Уже отбежав порядочное расстояние, Миша вернулся ещё раз.

- Совсем забыл,- сказал он радостным голосом,- поздравляю тебя с повышением в чине! Дядя Ваня так и сказал: «Наша мальчишечья гвардия заслужила очередное воинское звание!» Война продолжается, товарищ ефрейтор!

Азат и сам не знал, почему он не двинулся вместе со всем отрядом. Вот последний человек скрылся в чаще. Оксана Белокурая неподвижно стояла, пока вокруг неё сновали люди, а потом, когда поляна опустела, сиротливо присела на пень и, закрыв лицо руками, заплакала навзрыд.

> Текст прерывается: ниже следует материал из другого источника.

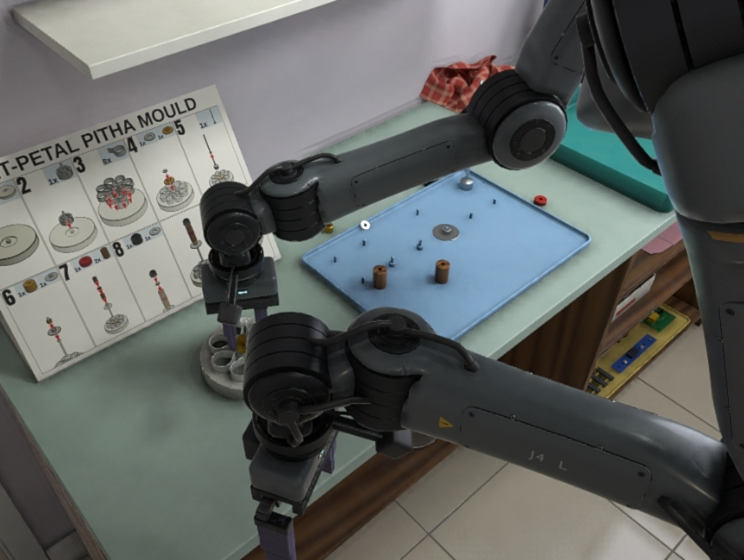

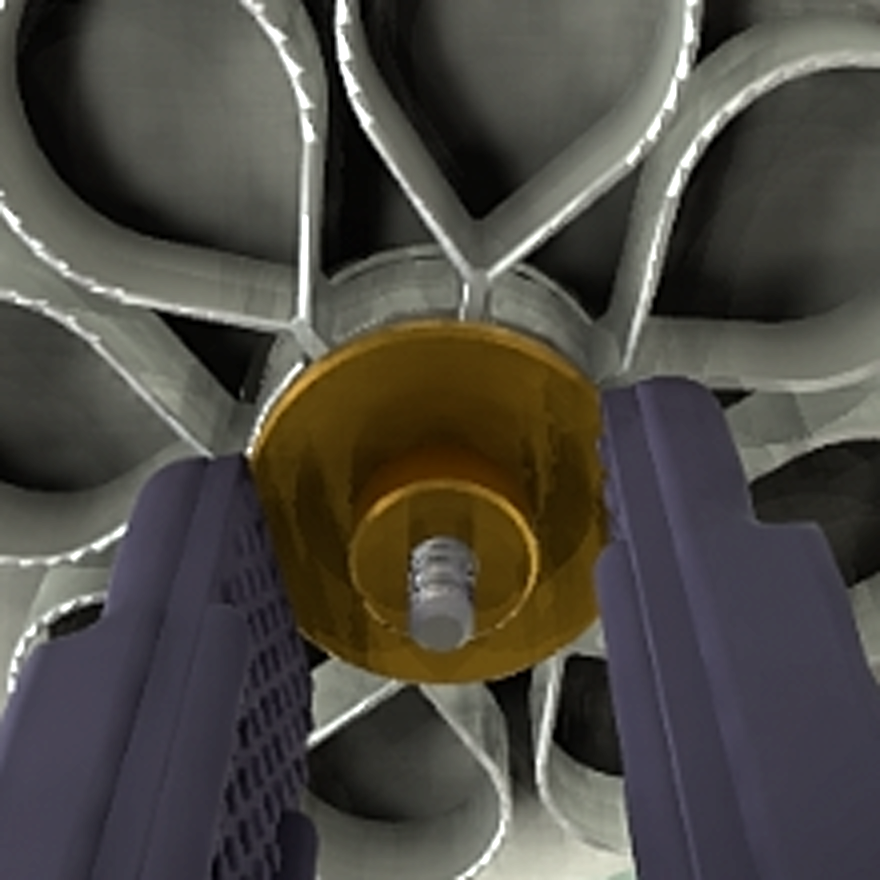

Азат растерялся. Он не поверил своим глазам и ушам. Командир плачет?! И сразу же подумал: ведь она потеряла в бою самых близких людей. Он осудил её и… простил. Простил по-мальчишески, до конца.

Ещё не отдавая себе отчёта в том, что совершит в следующий миг, Азат совсем близко подошёл к своему командиру и, запинаясь и смущаясь, проговорил:

- Я теперь никогда не уйду из вашего штаба. Что бы ни случилось. Только вы не плачьте, ладно?

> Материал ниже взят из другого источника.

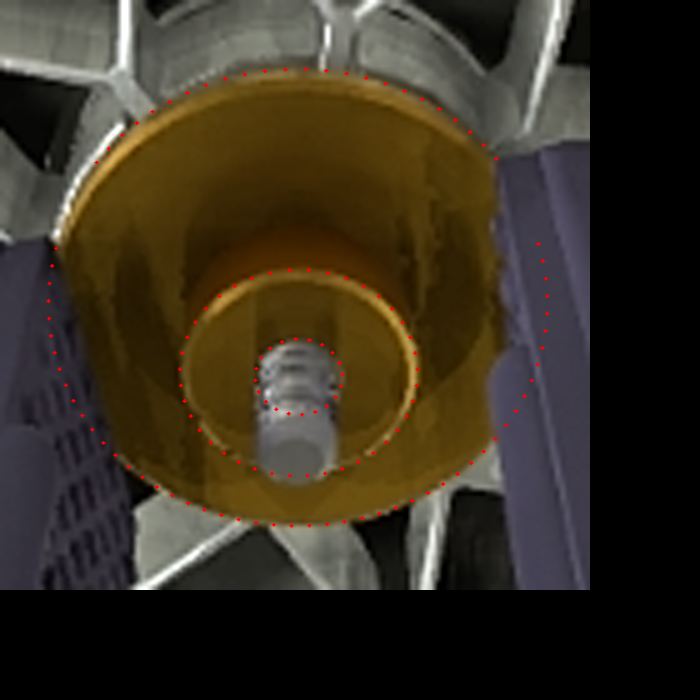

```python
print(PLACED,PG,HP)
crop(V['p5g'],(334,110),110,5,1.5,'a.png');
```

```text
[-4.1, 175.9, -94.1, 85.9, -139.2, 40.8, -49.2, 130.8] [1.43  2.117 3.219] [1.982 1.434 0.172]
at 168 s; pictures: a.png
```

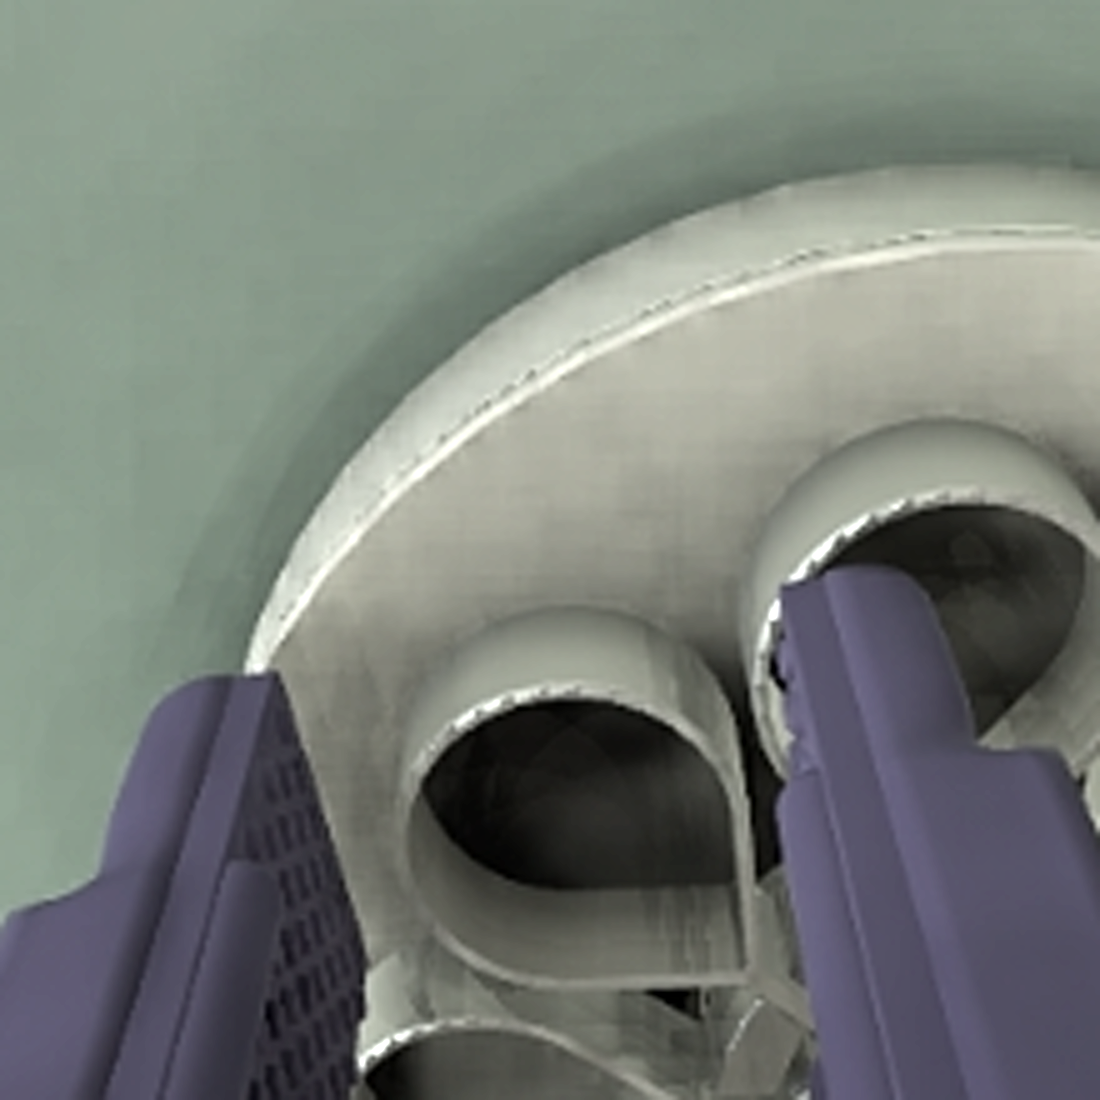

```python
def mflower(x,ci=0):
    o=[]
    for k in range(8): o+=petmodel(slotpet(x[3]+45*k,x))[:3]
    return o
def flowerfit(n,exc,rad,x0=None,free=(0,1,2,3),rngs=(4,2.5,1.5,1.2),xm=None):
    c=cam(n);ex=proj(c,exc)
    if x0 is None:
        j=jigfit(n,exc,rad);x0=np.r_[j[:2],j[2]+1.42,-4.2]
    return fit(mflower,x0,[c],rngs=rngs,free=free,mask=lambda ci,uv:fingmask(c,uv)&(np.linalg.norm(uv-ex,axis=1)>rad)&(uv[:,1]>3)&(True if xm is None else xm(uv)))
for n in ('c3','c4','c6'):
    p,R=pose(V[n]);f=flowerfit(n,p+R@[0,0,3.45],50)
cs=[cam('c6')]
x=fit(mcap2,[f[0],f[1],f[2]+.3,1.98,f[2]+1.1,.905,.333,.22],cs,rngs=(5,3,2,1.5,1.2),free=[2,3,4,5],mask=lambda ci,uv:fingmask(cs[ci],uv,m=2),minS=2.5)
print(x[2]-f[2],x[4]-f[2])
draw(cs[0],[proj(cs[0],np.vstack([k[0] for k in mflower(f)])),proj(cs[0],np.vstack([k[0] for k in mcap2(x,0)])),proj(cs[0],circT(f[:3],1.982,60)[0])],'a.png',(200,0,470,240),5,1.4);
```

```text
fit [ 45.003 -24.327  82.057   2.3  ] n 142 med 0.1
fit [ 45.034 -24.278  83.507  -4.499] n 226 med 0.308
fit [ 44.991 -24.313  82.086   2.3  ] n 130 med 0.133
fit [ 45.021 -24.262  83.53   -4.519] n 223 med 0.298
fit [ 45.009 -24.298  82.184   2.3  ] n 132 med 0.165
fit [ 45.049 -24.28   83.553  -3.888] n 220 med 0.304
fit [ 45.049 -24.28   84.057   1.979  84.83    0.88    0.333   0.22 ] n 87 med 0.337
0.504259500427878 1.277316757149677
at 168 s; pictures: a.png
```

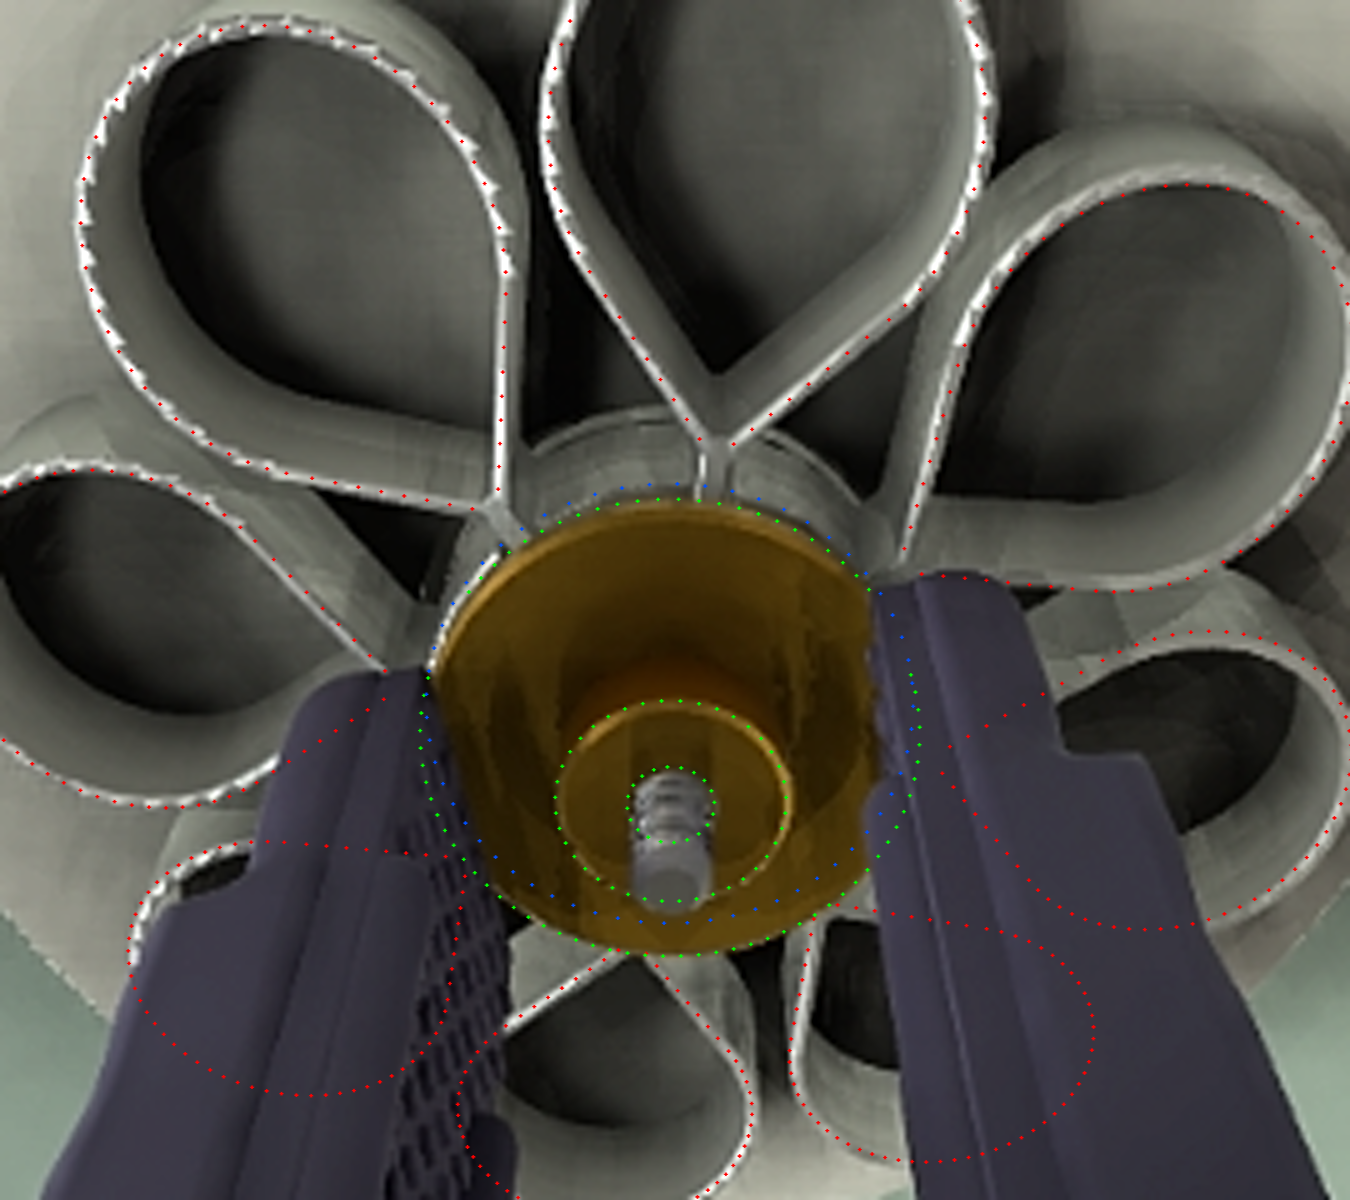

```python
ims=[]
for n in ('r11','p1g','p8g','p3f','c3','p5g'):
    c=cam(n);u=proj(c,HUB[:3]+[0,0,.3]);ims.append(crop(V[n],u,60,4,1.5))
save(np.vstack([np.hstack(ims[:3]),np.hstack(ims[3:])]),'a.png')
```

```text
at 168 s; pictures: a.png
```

Оксана никак не ожидала увидеть возле себя Азата. Она испуганно взглянула на него.

Мальчишеское сердце - мужское сердце. Почти мужское.

- Теперь есть кому вас защищать! - заявил он твёрдо и честно.

На какое-то мгновение ему почудилось, что Оксана Белокурая улыбнулась сквозь слёзы. Но он постарался не обидеться на неё, потому что в этот миг он стоял выше всяких обид.